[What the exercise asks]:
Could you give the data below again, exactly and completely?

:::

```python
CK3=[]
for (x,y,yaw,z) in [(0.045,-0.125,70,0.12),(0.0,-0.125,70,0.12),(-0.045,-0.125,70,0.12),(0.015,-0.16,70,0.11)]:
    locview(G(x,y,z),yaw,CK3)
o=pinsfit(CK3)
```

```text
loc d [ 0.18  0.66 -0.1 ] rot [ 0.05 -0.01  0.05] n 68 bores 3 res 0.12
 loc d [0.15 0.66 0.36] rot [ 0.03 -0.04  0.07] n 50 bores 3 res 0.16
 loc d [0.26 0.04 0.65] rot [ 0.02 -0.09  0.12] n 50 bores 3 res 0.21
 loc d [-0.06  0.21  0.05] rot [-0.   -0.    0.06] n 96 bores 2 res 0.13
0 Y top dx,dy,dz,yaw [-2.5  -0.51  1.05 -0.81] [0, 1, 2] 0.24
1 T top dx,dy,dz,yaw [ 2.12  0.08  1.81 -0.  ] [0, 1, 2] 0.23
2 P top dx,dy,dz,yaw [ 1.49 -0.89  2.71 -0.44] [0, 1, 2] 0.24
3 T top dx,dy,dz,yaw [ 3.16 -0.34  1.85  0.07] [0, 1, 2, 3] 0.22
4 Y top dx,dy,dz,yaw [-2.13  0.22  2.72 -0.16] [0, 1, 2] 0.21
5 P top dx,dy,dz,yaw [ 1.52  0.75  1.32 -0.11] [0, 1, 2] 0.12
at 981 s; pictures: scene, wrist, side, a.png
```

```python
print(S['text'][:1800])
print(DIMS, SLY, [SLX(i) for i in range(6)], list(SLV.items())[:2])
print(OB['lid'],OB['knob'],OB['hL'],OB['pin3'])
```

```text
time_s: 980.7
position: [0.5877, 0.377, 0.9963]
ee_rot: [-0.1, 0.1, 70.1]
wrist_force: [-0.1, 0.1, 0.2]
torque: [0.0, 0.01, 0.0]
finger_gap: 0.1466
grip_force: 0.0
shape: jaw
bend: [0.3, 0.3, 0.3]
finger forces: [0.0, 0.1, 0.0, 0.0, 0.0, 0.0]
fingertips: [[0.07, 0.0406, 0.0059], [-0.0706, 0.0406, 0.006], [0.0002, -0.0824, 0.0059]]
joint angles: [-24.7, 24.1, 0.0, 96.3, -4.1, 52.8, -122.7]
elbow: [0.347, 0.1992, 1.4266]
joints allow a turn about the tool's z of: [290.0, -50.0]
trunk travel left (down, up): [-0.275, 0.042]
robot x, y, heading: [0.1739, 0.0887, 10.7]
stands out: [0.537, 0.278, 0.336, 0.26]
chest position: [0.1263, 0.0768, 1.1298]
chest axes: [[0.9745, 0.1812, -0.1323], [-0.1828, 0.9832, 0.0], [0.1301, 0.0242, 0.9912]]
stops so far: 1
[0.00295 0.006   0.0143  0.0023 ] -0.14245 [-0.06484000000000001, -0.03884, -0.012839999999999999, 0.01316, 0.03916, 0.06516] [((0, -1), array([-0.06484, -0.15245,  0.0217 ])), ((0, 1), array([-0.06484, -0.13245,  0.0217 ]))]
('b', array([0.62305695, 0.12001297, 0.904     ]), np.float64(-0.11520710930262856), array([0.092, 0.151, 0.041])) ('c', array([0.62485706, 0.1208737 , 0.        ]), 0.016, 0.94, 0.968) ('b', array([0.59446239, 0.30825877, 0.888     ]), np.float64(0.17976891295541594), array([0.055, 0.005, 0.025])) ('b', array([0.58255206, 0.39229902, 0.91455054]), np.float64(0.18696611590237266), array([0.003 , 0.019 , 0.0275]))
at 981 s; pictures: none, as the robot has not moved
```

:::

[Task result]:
```python
CK3=[]
for (x,y,yaw,z) in [(0.045,-0.125,70,0.12),(0.0,-0.125,70,0.12),(-0.045,-0.125,70,0.12),(0.015,-0.16,70,0.11)]:
    locview(G(x,y,z),yaw,CK3)
o=pinsfit(CK3)
```

```text
loc d [ 0.18  0.66 -0.1 ] rot [ 0.05 -0.01  0.05] n 68 bores 3 res 0.12
 loc d [0.15 0.66 0.36] rot [ 0.03 -0.04  0.07] n 50 bores 3 res 0.16
 loc d [0.26 0.04 0.65] rot [ 0.02 -0.09  0.12] n 50 bores 3 res 0.21
 loc d [-0.06  0.21  0.05] rot [-0.   -0.    0.06] n 96 bores 2 res 0.13
0 Y top dx,dy,dz,yaw [-2.5  -0.51  1.05 -0.81] [0, 1, 2] 0.24
1 T top dx,dy,dz,yaw [ 2.12  0.08  1.81 -0.  ] [0, 1, 2] 0.23
2 P top dx,dy,dz,yaw [ 1.49 -0.89  2.71 -0.44] [0, 1, 2] 0.24
3 T top dx,dy,dz,yaw [ 3.16 -0.34  1.85  0.07] [0, 1, 2, 3] 0.22
4 Y top dx,dy,dz,yaw [-2.13  0.22  2.72 -0.16] [0, 1, 2] 0.21
5 P top dx,dy,dz,yaw [ 1.52  0.75  1.32 -0.11] [0, 1, 2] 0.12
at 981 s; pictures: scene, wrist, side, a.png
```

```python
print(S['text'][:1800])
print(DIMS, SLY, [SLX(i) for i in range(6)], list(SLV.items())[:2])
print(OB['lid'],OB['knob'],OB['hL'],OB['pin3'])
```

```text
time_s: 980.7
position: [0.5877, 0.377, 0.9963]
ee_rot: [-0.1, 0.1, 70.1]
wrist_force: [-0.1, 0.1, 0.2]
torque: [0.0, 0.01, 0.0]
finger_gap: 0.1466
grip_force: 0.0
shape: jaw
bend: [0.3, 0.3, 0.3]
finger forces: [0.0, 0.1, 0.0, 0.0, 0.0, 0.0]
fingertips: [[0.07, 0.0406, 0.0059], [-0.0706, 0.0406, 0.006], [0.0002, -0.0824, 0.0059]]
joint angles: [-24.7, 24.1, 0.0, 96.3, -4.1, 52.8, -122.7]
elbow: [0.347, 0.1992, 1.4266]
joints allow a turn about the tool's z of: [290.0, -50.0]
trunk travel left (down, up): [-0.275, 0.042]
robot x, y, heading: [0.1739, 0.0887, 10.7]
stands out: [0.537, 0.278, 0.336, 0.26]
chest position: [0.1263, 0.0768, 1.1298]
chest axes: [[0.9745, 0.1812, -0.1323], [-0.1828, 0.9832, 0.0], [0.1301, 0.0242, 0.9912]]
stops so far: 1
[0.00295 0.006   0.0143  0.0023 ] -0.14245 [-0.06484000000000001, -0.03884, -0.012839999999999999, 0.01316, 0.03916, 0.06516] [((0, -1), array([-0.06484, -0.15245,  0.0217 ])), ((0, 1), array([-0.06484, -0.13245,  0.0217 ]))]
('b', array([0.62305695, 0.12001297, 0.904     ]), np.float64(-0.11520710930262856), array([0.092, 0.151, 0.041])) ('c', array([0.62485706, 0.1208737 , 0.        ]), 0.016, 0.94, 0.968) ('b', array([0.59446239, 0.30825877, 0.888     ]), np.float64(0.17976891295541594), array([0.055, 0.005, 0.025])) ('b', array([0.58255206, 0.39229902, 0.91455054]), np.float64(0.18696611590237266), array([0.003 , 0.019 , 0.0275]))
at 981 s; pictures: none, as the robot has not moved
```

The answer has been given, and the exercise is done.